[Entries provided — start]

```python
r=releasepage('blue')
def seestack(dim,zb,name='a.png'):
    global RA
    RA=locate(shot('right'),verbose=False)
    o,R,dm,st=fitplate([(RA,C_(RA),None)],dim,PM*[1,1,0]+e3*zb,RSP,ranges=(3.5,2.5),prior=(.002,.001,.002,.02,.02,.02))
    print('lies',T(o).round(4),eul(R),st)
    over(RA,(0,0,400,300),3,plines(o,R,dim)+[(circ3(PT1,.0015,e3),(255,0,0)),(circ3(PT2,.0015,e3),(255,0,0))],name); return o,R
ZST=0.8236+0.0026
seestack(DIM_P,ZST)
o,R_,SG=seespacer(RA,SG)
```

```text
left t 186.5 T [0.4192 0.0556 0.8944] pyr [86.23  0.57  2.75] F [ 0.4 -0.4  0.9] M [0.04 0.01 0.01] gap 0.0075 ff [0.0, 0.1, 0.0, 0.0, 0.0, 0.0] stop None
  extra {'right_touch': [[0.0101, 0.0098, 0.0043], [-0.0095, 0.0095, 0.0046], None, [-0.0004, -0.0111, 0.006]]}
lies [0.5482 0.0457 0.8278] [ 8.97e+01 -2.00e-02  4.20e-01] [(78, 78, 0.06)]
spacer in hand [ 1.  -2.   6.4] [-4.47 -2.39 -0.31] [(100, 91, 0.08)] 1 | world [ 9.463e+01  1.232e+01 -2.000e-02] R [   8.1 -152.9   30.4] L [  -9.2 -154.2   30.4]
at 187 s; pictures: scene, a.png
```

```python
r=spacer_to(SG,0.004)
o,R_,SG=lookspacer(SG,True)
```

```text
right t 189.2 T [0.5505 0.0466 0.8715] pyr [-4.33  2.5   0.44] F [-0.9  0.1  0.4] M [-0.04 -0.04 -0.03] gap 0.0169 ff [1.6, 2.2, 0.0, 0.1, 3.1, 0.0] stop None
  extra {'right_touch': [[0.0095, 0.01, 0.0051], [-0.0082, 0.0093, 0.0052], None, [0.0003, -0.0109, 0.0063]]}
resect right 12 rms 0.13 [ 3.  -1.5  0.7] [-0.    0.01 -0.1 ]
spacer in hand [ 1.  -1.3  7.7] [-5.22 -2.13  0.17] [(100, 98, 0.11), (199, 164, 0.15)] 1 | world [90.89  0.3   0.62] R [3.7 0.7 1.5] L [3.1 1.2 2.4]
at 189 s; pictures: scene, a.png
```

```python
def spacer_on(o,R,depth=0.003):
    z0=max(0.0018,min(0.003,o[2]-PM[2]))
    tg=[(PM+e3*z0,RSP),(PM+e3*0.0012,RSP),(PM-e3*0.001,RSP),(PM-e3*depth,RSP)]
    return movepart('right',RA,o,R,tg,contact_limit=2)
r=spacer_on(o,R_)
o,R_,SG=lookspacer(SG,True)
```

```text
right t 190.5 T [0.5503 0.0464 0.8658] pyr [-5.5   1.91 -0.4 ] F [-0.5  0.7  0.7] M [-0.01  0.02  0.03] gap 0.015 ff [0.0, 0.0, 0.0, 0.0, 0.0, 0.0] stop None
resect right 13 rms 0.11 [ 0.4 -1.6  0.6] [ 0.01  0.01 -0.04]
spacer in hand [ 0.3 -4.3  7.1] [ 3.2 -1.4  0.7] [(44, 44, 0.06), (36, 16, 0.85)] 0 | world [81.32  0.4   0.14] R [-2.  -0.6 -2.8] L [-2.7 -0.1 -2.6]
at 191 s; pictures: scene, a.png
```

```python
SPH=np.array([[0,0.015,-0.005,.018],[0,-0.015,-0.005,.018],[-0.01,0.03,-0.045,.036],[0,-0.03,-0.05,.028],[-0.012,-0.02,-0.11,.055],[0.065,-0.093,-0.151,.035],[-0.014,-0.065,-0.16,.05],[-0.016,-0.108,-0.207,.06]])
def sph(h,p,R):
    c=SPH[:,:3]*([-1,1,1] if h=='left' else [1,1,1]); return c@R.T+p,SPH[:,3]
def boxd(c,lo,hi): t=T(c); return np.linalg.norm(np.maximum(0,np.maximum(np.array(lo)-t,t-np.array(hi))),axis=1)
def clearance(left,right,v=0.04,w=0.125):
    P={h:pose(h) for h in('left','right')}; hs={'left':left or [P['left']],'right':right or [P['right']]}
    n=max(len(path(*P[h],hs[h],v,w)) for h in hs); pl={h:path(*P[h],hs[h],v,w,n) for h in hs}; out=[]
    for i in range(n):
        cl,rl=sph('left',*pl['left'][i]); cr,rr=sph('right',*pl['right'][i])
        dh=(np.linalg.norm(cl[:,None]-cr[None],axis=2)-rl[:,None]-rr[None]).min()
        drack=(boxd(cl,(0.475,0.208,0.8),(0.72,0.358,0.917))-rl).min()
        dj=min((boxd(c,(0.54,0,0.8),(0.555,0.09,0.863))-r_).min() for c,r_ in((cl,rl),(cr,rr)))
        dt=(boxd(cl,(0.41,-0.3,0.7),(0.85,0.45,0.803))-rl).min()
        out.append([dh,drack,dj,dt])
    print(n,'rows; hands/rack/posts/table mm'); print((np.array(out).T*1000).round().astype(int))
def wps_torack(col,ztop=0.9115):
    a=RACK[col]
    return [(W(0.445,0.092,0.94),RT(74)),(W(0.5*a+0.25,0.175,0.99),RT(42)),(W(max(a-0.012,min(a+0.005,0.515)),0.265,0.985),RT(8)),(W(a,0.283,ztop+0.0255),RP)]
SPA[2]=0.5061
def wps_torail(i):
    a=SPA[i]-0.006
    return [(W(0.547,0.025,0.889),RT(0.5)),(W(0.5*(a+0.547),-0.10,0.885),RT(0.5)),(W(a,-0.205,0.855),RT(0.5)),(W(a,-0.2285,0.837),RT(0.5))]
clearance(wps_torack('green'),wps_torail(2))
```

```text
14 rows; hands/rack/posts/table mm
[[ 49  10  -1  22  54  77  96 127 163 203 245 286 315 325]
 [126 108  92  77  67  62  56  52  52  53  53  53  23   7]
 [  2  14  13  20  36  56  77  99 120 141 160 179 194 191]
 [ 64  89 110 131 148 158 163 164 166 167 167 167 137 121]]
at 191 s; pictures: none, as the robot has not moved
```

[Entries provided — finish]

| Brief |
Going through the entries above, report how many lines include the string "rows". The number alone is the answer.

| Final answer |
2